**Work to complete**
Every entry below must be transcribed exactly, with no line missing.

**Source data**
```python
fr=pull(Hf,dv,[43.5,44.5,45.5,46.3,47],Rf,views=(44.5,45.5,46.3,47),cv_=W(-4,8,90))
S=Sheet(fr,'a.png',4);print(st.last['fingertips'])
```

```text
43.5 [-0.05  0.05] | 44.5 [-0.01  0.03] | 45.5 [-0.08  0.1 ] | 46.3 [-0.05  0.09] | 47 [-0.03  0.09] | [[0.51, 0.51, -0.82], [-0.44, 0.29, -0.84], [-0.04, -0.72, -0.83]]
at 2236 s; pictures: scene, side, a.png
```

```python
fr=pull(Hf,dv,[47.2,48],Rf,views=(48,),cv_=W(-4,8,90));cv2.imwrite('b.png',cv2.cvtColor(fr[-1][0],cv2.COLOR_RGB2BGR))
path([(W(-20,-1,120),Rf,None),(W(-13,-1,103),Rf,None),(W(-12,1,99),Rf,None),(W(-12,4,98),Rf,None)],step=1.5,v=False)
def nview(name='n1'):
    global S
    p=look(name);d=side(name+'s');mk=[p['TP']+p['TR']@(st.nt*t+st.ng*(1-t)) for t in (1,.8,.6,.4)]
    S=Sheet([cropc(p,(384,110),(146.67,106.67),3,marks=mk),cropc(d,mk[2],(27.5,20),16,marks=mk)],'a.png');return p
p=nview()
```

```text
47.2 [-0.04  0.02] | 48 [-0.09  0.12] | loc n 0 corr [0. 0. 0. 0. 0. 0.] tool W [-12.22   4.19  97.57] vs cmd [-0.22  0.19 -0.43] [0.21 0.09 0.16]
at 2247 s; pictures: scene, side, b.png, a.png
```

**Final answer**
```python
fr=pull(Hf,dv,[43.5,44.5,45.5,46.3,47],Rf,views=(44.5,45.5,46.3,47),cv_=W(-4,8,90))
S=Sheet(fr,'a.png',4);print(st.last['fingertips'])
```

```text
43.5 [-0.05  0.05] | 44.5 [-0.01  0.03] | 45.5 [-0.08  0.1 ] | 46.3 [-0.05  0.09] | 47 [-0.03  0.09] | [[0.51, 0.51, -0.82], [-0.44, 0.29, -0.84], [-0.04, -0.72, -0.83]]
at 2236 s; pictures: scene, side, a.png
```

```python
fr=pull(Hf,dv,[47.2,48],Rf,views=(48,),cv_=W(-4,8,90));cv2.imwrite('b.png',cv2.cvtColor(fr[-1][0],cv2.COLOR_RGB2BGR))
path([(W(-20,-1,120),Rf,None),(W(-13,-1,103),Rf,None),(W(-12,1,99),Rf,None),(W(-12,4,98),Rf,None)],step=1.5,v=False)
def nview(name='n1'):
    global S
    p=look(name);d=side(name+'s');mk=[p['TP']+p['TR']@(st.nt*t+st.ng*(1-t)) for t in (1,.8,.6,.4)]
    S=Sheet([cropc(p,(384,110),(146.67,106.67),3,marks=mk),cropc(d,mk[2],(27.5,20),16,marks=mk)],'a.png');return p
p=nview()
```

```text
47.2 [-0.04  0.02] | 48 [-0.09  0.12] | loc n 0 corr [0. 0. 0. 0. 0. 0.] tool W [-12.22   4.19  97.57] vs cmd [-0.22  0.19 -0.43] [0.21 0.09 0.16]
at 2247 s; pictures: scene, side, b.png, a.png
```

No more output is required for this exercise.